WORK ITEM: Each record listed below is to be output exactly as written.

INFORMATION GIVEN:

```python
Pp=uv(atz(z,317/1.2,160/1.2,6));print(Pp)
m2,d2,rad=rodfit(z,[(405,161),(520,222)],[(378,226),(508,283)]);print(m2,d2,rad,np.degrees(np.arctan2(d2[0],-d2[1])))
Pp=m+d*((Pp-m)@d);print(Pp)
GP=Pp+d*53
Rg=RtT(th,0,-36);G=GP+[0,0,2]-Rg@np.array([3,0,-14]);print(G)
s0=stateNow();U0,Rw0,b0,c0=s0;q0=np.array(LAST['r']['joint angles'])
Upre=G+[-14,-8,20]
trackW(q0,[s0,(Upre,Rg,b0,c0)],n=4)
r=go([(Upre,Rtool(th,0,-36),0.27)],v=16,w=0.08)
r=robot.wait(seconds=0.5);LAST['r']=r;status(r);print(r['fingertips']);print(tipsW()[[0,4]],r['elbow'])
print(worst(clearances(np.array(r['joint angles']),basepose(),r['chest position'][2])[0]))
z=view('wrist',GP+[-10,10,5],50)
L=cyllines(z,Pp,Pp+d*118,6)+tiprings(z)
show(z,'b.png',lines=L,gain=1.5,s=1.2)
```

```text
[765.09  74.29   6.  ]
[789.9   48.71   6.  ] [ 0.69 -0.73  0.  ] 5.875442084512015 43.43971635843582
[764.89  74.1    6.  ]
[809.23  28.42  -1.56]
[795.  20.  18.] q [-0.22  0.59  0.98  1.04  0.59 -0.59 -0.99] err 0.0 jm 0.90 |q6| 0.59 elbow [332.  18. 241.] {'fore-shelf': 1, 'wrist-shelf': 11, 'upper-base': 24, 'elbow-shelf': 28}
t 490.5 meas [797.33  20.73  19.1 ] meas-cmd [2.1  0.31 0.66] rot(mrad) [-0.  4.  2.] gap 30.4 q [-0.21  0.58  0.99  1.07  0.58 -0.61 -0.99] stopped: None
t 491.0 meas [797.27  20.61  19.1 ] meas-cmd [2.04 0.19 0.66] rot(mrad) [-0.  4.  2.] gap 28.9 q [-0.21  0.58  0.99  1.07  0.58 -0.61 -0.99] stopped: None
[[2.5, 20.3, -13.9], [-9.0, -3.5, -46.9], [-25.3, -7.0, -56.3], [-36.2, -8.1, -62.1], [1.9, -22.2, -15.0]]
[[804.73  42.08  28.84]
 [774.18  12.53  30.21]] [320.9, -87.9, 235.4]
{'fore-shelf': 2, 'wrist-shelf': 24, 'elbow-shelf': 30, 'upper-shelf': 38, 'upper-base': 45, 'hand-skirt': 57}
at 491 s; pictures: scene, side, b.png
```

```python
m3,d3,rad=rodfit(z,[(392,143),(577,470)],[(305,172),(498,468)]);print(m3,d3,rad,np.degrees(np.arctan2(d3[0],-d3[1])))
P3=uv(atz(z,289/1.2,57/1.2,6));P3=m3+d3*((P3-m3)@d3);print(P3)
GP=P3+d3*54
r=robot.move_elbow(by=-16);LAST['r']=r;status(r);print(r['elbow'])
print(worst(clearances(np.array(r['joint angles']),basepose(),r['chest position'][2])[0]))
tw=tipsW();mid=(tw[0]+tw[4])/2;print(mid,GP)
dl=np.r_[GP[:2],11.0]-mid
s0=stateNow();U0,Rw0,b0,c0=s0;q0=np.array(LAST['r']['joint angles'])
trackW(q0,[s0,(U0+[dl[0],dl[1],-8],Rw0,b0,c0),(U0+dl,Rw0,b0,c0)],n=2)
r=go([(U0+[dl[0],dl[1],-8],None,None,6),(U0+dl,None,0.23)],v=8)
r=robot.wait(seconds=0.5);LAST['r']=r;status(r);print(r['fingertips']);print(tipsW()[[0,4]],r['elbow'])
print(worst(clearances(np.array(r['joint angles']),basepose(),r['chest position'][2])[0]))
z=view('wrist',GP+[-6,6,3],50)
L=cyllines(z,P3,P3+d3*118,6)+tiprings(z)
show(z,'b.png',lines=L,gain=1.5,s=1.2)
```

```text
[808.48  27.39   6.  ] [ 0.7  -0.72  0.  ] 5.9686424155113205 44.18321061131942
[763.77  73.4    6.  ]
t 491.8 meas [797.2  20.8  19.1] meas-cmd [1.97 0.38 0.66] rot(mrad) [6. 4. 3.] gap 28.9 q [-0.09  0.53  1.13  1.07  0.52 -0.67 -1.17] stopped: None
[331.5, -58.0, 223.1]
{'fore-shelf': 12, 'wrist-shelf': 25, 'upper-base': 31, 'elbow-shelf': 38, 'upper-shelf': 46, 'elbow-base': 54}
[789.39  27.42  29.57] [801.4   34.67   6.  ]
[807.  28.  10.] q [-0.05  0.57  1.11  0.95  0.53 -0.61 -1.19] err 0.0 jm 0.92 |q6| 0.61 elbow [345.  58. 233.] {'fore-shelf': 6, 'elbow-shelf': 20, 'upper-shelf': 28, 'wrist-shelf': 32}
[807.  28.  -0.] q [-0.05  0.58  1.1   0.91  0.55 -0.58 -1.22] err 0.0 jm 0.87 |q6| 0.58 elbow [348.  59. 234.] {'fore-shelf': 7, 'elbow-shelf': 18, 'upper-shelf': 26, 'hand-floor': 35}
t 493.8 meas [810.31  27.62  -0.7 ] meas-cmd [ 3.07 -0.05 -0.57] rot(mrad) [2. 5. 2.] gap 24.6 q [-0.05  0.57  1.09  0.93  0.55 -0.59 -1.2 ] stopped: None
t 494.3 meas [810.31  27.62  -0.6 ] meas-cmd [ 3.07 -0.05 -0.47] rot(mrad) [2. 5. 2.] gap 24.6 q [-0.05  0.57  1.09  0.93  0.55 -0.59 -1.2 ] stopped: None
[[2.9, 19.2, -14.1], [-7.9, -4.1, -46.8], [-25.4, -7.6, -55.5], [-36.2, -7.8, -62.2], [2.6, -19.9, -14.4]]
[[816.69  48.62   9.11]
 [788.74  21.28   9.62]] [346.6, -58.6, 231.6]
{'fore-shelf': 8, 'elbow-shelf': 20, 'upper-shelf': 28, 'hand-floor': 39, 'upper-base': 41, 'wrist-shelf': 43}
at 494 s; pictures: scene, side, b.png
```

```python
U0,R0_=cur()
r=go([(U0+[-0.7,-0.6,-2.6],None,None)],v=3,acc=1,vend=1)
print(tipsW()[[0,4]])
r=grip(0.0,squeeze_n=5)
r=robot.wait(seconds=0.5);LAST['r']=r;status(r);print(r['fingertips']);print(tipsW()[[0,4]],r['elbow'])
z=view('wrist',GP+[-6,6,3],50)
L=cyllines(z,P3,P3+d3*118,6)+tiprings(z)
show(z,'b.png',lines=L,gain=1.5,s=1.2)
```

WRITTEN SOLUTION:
```python
Pp=uv(atz(z,317/1.2,160/1.2,6));print(Pp)
m2,d2,rad=rodfit(z,[(405,161),(520,222)],[(378,226),(508,283)]);print(m2,d2,rad,np.degrees(np.arctan2(d2[0],-d2[1])))
Pp=m+d*((Pp-m)@d);print(Pp)
GP=Pp+d*53
Rg=RtT(th,0,-36);G=GP+[0,0,2]-Rg@np.array([3,0,-14]);print(G)
s0=stateNow();U0,Rw0,b0,c0=s0;q0=np.array(LAST['r']['joint angles'])
Upre=G+[-14,-8,20]
trackW(q0,[s0,(Upre,Rg,b0,c0)],n=4)
r=go([(Upre,Rtool(th,0,-36),0.27)],v=16,w=0.08)
r=robot.wait(seconds=0.5);LAST['r']=r;status(r);print(r['fingertips']);print(tipsW()[[0,4]],r['elbow'])
print(worst(clearances(np.array(r['joint angles']),basepose(),r['chest position'][2])[0]))
z=view('wrist',GP+[-10,10,5],50)
L=cyllines(z,Pp,Pp+d*118,6)+tiprings(z)
show(z,'b.png',lines=L,gain=1.5,s=1.2)
```

```text
[765.09  74.29   6.  ]
[789.9   48.71   6.  ] [ 0.69 -0.73  0.  ] 5.875442084512015 43.43971635843582
[764.89  74.1    6.  ]
[809.23  28.42  -1.56]
[795.  20.  18.] q [-0.22  0.59  0.98  1.04  0.59 -0.59 -0.99] err 0.0 jm 0.90 |q6| 0.59 elbow [332.  18. 241.] {'fore-shelf': 1, 'wrist-shelf': 11, 'upper-base': 24, 'elbow-shelf': 28}
t 490.5 meas [797.33  20.73  19.1 ] meas-cmd [2.1  0.31 0.66] rot(mrad) [-0.  4.  2.] gap 30.4 q [-0.21  0.58  0.99  1.07  0.58 -0.61 -0.99] stopped: None
t 491.0 meas [797.27  20.61  19.1 ] meas-cmd [2.04 0.19 0.66] rot(mrad) [-0.  4.  2.] gap 28.9 q [-0.21  0.58  0.99  1.07  0.58 -0.61 -0.99] stopped: None
[[2.5, 20.3, -13.9], [-9.0, -3.5, -46.9], [-25.3, -7.0, -56.3], [-36.2, -8.1, -62.1], [1.9, -22.2, -15.0]]
[[804.73  42.08  28.84]
 [774.18  12.53  30.21]] [320.9, -87.9, 235.4]
{'fore-shelf': 2, 'wrist-shelf': 24, 'elbow-shelf': 30, 'upper-shelf': 38, 'upper-base': 45, 'hand-skirt': 57}
at 491 s; pictures: scene, side, b.png
```

```python
m3,d3,rad=rodfit(z,[(392,143),(577,470)],[(305,172),(498,468)]);print(m3,d3,rad,np.degrees(np.arctan2(d3[0],-d3[1])))
P3=uv(atz(z,289/1.2,57/1.2,6));P3=m3+d3*((P3-m3)@d3);print(P3)
GP=P3+d3*54
r=robot.move_elbow(by=-16);LAST['r']=r;status(r);print(r['elbow'])
print(worst(clearances(np.array(r['joint angles']),basepose(),r['chest position'][2])[0]))
tw=tipsW();mid=(tw[0]+tw[4])/2;print(mid,GP)
dl=np.r_[GP[:2],11.0]-mid
s0=stateNow();U0,Rw0,b0,c0=s0;q0=np.array(LAST['r']['joint angles'])
trackW(q0,[s0,(U0+[dl[0],dl[1],-8],Rw0,b0,c0),(U0+dl,Rw0,b0,c0)],n=2)
r=go([(U0+[dl[0],dl[1],-8],None,None,6),(U0+dl,None,0.23)],v=8)
r=robot.wait(seconds=0.5);LAST['r']=r;status(r);print(r['fingertips']);print(tipsW()[[0,4]],r['elbow'])
print(worst(clearances(np.array(r['joint angles']),basepose(),r['chest position'][2])[0]))
z=view('wrist',GP+[-6,6,3],50)
L=cyllines(z,P3,P3+d3*118,6)+tiprings(z)
show(z,'b.png',lines=L,gain=1.5,s=1.2)
```

```text
[808.48  27.39   6.  ] [ 0.7  -0.72  0.  ] 5.9686424155113205 44.18321061131942
[763.77  73.4    6.  ]
t 491.8 meas [797.2  20.8  19.1] meas-cmd [1.97 0.38 0.66] rot(mrad) [6. 4. 3.] gap 28.9 q [-0.09  0.53  1.13  1.07  0.52 -0.67 -1.17] stopped: None
[331.5, -58.0, 223.1]
{'fore-shelf': 12, 'wrist-shelf': 25, 'upper-base': 31, 'elbow-shelf': 38, 'upper-shelf': 46, 'elbow-base': 54}
[789.39  27.42  29.57] [801.4   34.67   6.  ]
[807.  28.  10.] q [-0.05  0.57  1.11  0.95  0.53 -0.61 -1.19] err 0.0 jm 0.92 |q6| 0.61 elbow [345.  58. 233.] {'fore-shelf': 6, 'elbow-shelf': 20, 'upper-shelf': 28, 'wrist-shelf': 32}
[807.  28.  -0.] q [-0.05  0.58  1.1   0.91  0.55 -0.58 -1.22] err 0.0 jm 0.87 |q6| 0.58 elbow [348.  59. 234.] {'fore-shelf': 7, 'elbow-shelf': 18, 'upper-shelf': 26, 'hand-floor': 35}
t 493.8 meas [810.31  27.62  -0.7 ] meas-cmd [ 3.07 -0.05 -0.57] rot(mrad) [2. 5. 2.] gap 24.6 q [-0.05  0.57  1.09  0.93  0.55 -0.59 -1.2 ] stopped: None
t 494.3 meas [810.31  27.62  -0.6 ] meas-cmd [ 3.07 -0.05 -0.47] rot(mrad) [2. 5. 2.] gap 24.6 q [-0.05  0.57  1.09  0.93  0.55 -0.59 -1.2 ] stopped: None
[[2.9, 19.2, -14.1], [-7.9, -4.1, -46.8], [-25.4, -7.6, -55.5], [-36.2, -7.8, -62.2], [2.6, -19.9, -14.4]]
[[816.69  48.62   9.11]
 [788.74  21.28   9.62]] [346.6, -58.6, 231.6]
{'fore-shelf': 8, 'elbow-shelf': 20, 'upper-shelf': 28, 'hand-floor': 39, 'upper-base': 41, 'wrist-shelf': 43}
at 494 s; pictures: scene, side, b.png
```

```python
U0,R0_=cur()
r=go([(U0+[-0.7,-0.6,-2.6],None,None)],v=3,acc=1,vend=1)
print(tipsW()[[0,4]])
r=grip(0.0,squeeze_n=5)
r=robot.wait(seconds=0.5);LAST['r']=r;status(r);print(r['fingertips']);print(tipsW()[[0,4]],r['elbow'])
z=view('wrist',GP+[-6,6,3],50)
L=cyllines(z,P3,P3+d3*118,6)+tiprings(z)
show(z,'b.png',lines=L,gain=1.5,s=1.2)
```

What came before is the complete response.